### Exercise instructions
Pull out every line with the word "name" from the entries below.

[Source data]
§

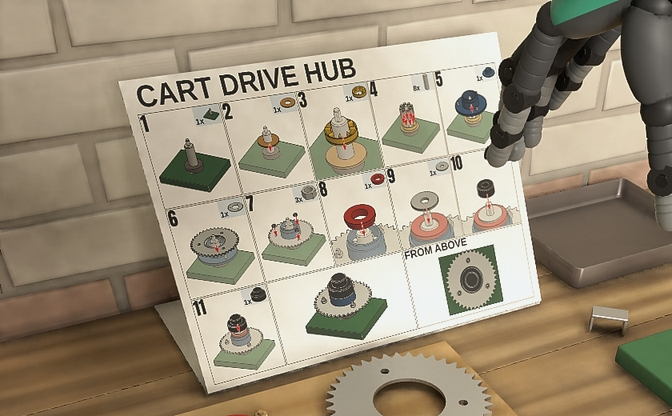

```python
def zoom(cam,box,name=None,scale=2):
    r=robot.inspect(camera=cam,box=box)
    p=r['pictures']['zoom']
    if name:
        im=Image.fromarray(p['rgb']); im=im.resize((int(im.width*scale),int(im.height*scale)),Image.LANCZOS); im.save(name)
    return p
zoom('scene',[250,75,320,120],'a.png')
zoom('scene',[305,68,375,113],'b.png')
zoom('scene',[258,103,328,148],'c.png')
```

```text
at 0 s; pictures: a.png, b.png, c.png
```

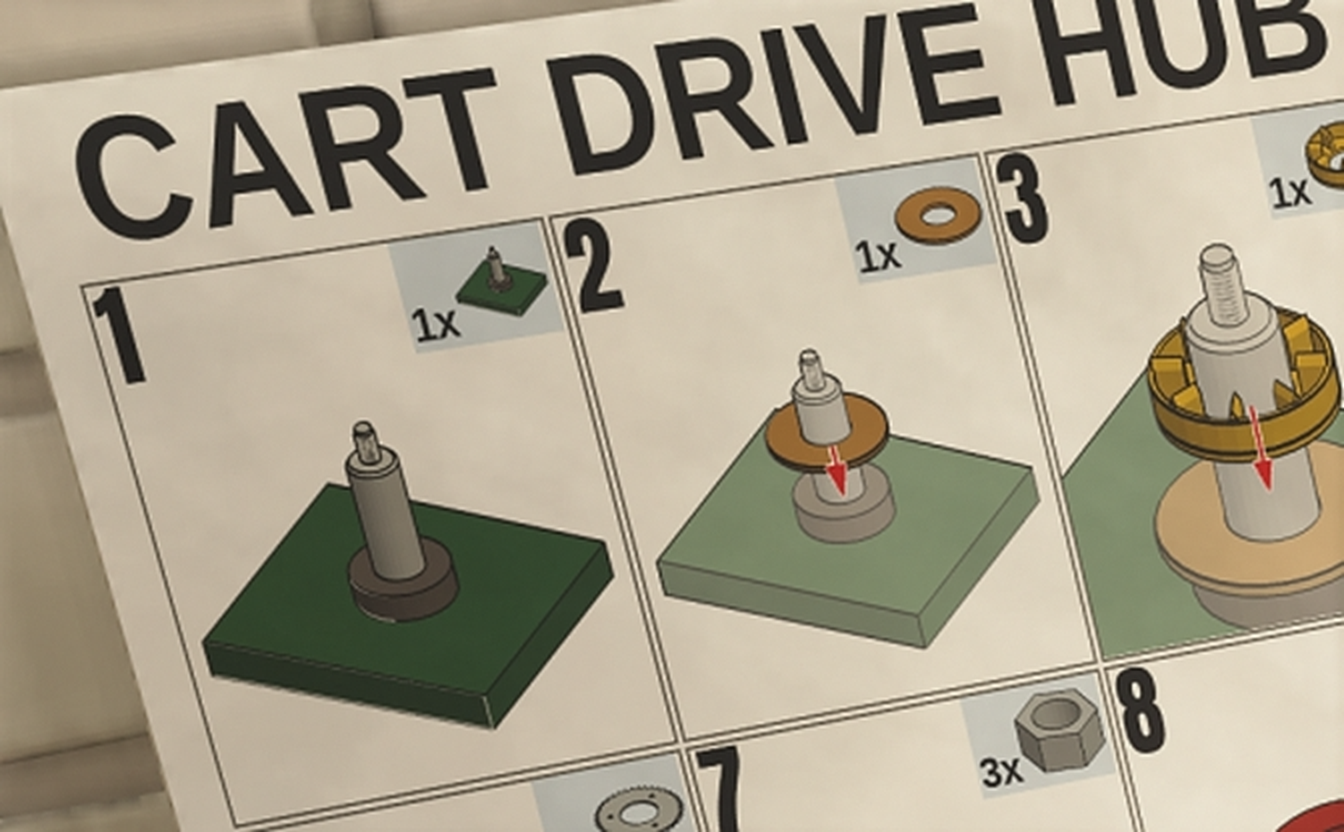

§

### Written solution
def zoom(cam,box,name=None,scale=2):
    if name:
        im=Image.fromarray(p['rgb']); im=im.resize((int(im.width*scale),int(im.height*scale)),Image.LANCZOS); im.save(name)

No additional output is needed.